Scan Receiver - A receiver that resides in the base station that is dedicated to measure mobile's signal strengths. These measurements are used in the handoff process (but not in the power-up/power-down process, which is handled by each voice transceiver).

Sector-Receive Cell Site - Six or three directional antennas that are used at a cell site to get additional gain required to serve mobiles. A mobile could move completely around a Sector-Receive cell site and never change channels, but would change antennas.

Sector-Sector Cell Site - The cell is broken up into two or more independent sectors that each have their own transmit and receive antennas. A mobile moving around a Sector-Sector cell would change channels (Intra-cell handoff)

Selectivity - The ability of a receiver to reject interfering signals close to the desired carrier frequency.

Sensitivity - The ability of a receiver to operate on very weak RF signal levels.

SHF - Super High Frequency. A signal in the frequency range of from 3 to 30 GHz.

Sidetone - An attenuated portion of the transmit audio returned to the originator. Can be intentional as all phones produce some sidetone and is caused by unbalanced 2-to-4 wire hybrids.

Signal-to-Noise - The ratio of the magnitude of the signal to that of the noise with no signal present, usually expressed in dB.

Signaling Tone (ST) - A 10 kHz tone transmitted by the mobile station on a voice channel to (1) confirm channel change orders (HO tone, 50ms ST), (2) request a flash-hook by the mobile (400ms ST), (3) mobile alert (continuous ST), (4) mobile ending call (1.8sec ST).

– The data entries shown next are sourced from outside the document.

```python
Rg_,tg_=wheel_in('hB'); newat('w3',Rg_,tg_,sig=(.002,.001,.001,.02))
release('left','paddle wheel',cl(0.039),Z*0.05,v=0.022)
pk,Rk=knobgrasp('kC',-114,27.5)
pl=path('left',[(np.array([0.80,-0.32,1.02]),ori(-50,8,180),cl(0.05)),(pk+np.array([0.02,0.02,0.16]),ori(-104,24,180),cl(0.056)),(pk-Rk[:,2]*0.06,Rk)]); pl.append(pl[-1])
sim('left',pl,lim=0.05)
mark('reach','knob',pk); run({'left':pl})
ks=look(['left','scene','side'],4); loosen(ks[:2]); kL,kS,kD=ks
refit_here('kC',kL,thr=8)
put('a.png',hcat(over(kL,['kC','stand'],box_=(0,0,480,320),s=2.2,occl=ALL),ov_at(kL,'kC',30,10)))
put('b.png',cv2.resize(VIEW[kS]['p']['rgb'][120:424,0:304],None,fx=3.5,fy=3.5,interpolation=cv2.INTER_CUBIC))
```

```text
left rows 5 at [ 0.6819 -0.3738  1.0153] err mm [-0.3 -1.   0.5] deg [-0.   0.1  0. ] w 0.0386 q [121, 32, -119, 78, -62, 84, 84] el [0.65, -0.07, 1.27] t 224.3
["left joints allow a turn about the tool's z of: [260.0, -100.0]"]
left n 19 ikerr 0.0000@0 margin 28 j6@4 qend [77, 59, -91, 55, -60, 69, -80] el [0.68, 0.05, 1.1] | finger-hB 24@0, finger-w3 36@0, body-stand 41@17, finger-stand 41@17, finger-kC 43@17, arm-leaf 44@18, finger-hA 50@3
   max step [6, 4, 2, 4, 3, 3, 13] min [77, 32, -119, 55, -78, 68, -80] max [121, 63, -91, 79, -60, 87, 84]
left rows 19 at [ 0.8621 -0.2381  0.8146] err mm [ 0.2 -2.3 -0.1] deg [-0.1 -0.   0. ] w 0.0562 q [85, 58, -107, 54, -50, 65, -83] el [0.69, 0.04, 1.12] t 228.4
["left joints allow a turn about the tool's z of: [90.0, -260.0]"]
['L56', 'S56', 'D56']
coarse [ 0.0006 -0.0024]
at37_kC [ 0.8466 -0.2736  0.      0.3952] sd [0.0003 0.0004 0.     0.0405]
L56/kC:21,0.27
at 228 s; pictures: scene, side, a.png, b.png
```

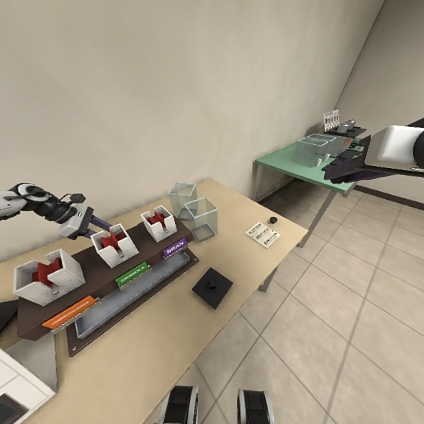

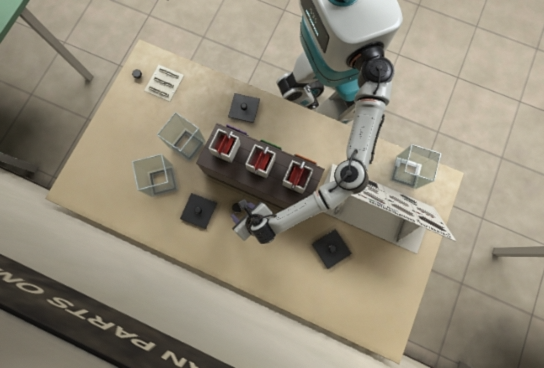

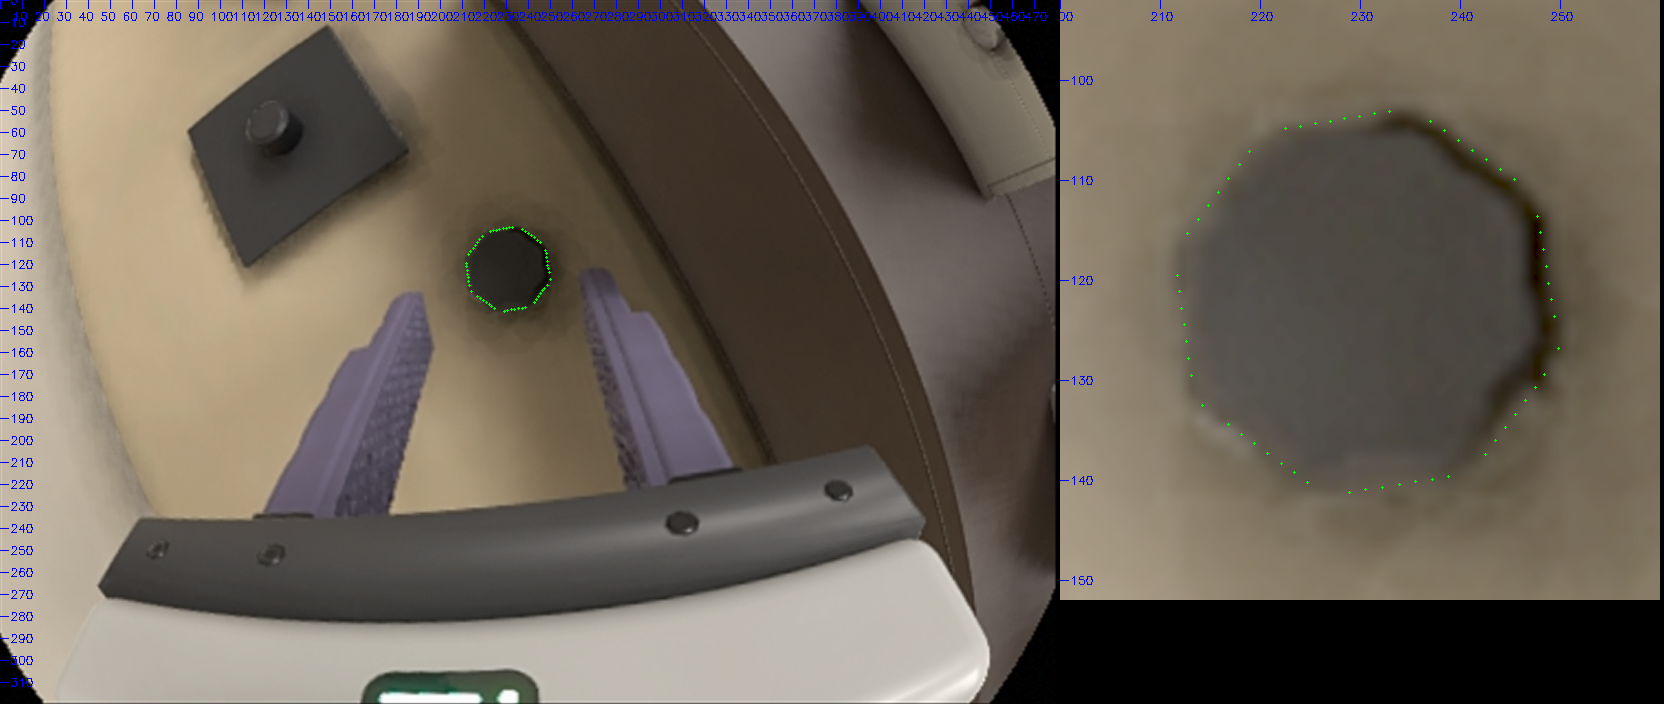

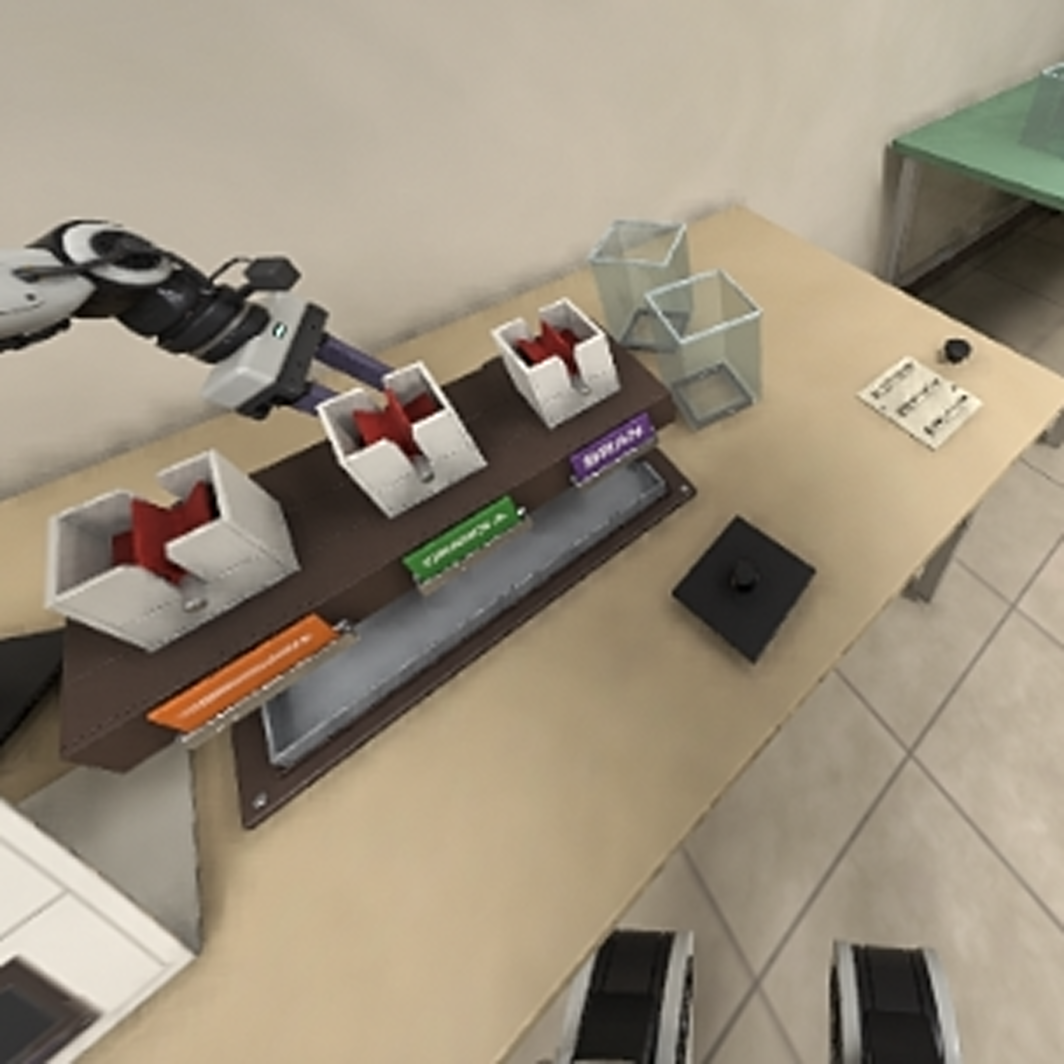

SIM - Subscriber Identification Module. A credit card size card which is owned by a subscriber, who slides it into any GSM handset to transform it into 'their' phone. It will ring when their unique phone number is dialed; calls made will be billed to their account; all options and services connected; voicemail can be collected and so on.

SMR - Specialized Mobile Radio. FCC has allocated the 896-901 MHz band (800 MHz band) which uses two paired 25 KHz channels and the 935-940 MHz band (900 MHz band) which uses two paired 12.5 KHz channels. Ten 20 channel blocks have been allocated in these frequency bands. 900 MHz SMR is primarily used for radio dispatch , paging and wireless data communications.

Source Cell - The cell that a mobile is leaving during the hand off process.

Source Channel Falsing - A condition that exists when co-channel SAT exists on the source channel during handoff, so that source channel does not squelch during the handoff process. This results in noise during the handoff process (after the handoff order) that can be heard by both the landline and mobile parties.

Spectrum - The electromagnetic spectrum. A continuous group of electromagnetic frequencies.

Spread Spectrum - A communication technique that spreads a signal bandwidth over a wide range of frequencies for transmission and then de-spreads it to the original data bandwidth at the receiver.

Squelch Circuit - A radio receiver circuit which disables the audio path when the incoming signal is below a predetermined threshold. When the radio signal from a transmitter is too weak to produce a quality audio signal, the receiver will shut off or "squelch."

Standby time - The amount of time you can leave your fully charged cellular portable or transportable phone turned on before the phone will completely discharge the batteries.

Station Class Mark (SCM) - Indicates mobile station type (mobile/transport), and if station has DTX.

Subaudio - Frequencies below the audio bandwidth for speech, which is 300 to 3000 Hz.

Subscriber - The mobile user of the cellular system.

Subscriber Files - Stored at the MTSO and contains all information pertaining to each subscriber. Includes mobile number, home service location, last known location, type of mobile, service denial flags, and special feature options available to that subscriber.

Super Audio - Frequencies above the audio bandwidth, which is 300 to 3000 Hz.

Superheterodyne - The mixing of two signals producing a third signal. Almost all other receivers) utilize an oscillator, producing a signal which is mixed with the incoming radio signal from the receiver antenna to produce a lower frequency signal (the IF signal).

Supersonic Noise Squelch - A fairly popular method of muting the audio output of a receiver when the supersonic noise reaches a preset level. The assumption is that noise buildup above the audio passband (20 to 30 KHz range) is an indication that the signal to noise ratio of the system is inadequate to produce a usable audio signal.

Supervisory Audio Tone (SAT) - One of three tones (5970, 6000, and 6030 Hz) that are transmitted by the base station and transponded by the mobile station. Used to evaluate the complete radio path, both Forward and Reverse Voice Channels. The SAT received by the mobile unit is actually regenerated by the mobile unit with the same amplitude and noise associated with the actual received SAT.

System Identification (SID) - A unique digital code assigned to each cellular system. The home system of each mobile is stored in it's internal memory so that the mobile knows when it is a roamer (outside it's normal service area).